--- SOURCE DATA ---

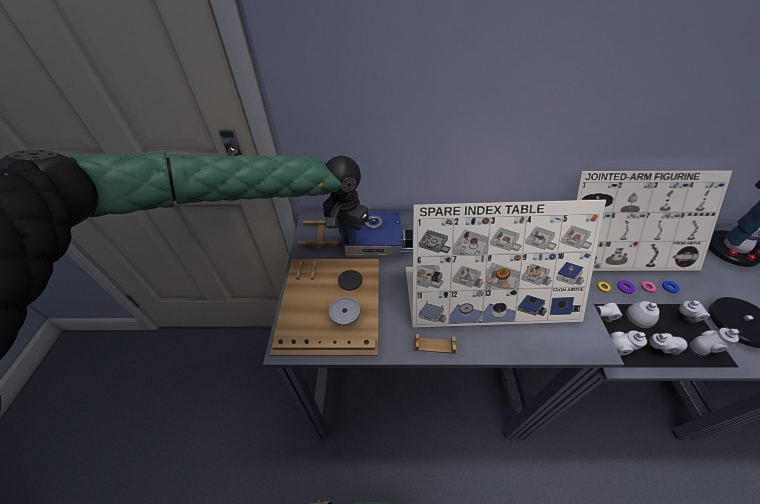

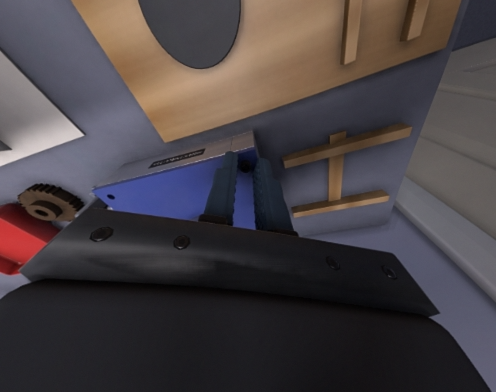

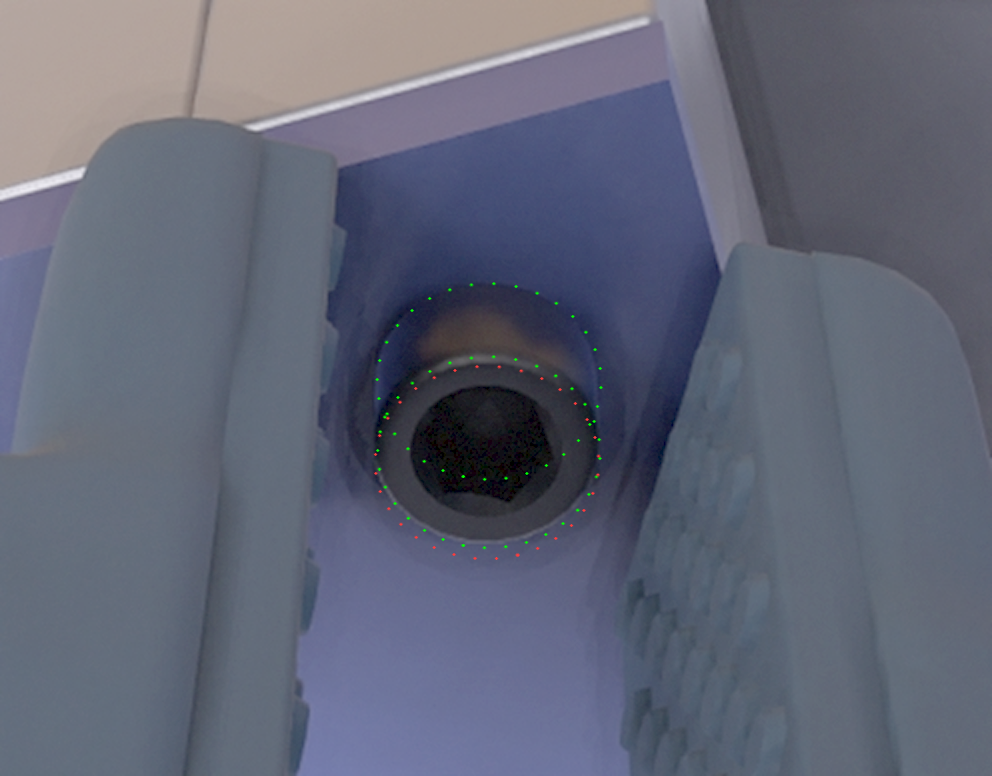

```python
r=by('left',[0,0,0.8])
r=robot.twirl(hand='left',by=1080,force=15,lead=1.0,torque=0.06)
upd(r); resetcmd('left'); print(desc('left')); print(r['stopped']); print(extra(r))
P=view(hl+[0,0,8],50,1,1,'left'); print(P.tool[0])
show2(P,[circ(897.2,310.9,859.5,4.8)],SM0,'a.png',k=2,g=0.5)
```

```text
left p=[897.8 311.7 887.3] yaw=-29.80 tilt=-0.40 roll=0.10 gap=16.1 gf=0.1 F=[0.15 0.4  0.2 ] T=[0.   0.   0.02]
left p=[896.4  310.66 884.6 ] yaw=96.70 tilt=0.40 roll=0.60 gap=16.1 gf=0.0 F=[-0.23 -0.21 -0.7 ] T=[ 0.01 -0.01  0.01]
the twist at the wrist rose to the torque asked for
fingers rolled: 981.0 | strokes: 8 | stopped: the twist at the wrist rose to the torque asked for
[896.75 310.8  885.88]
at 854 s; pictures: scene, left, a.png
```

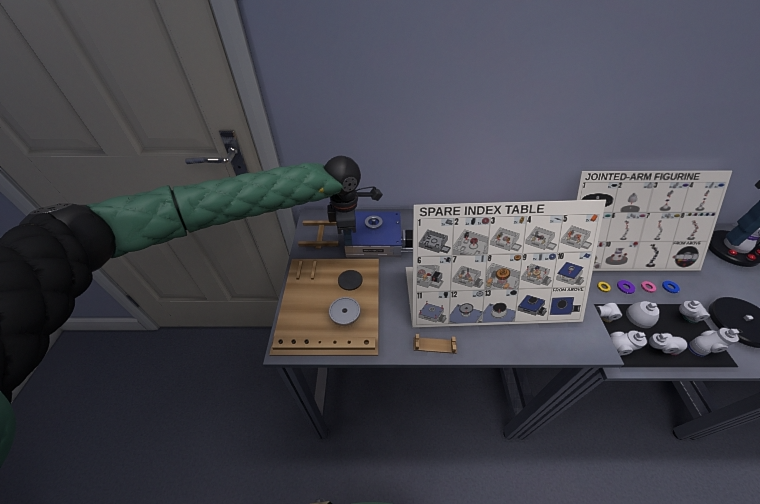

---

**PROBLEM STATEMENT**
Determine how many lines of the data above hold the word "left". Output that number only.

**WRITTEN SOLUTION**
7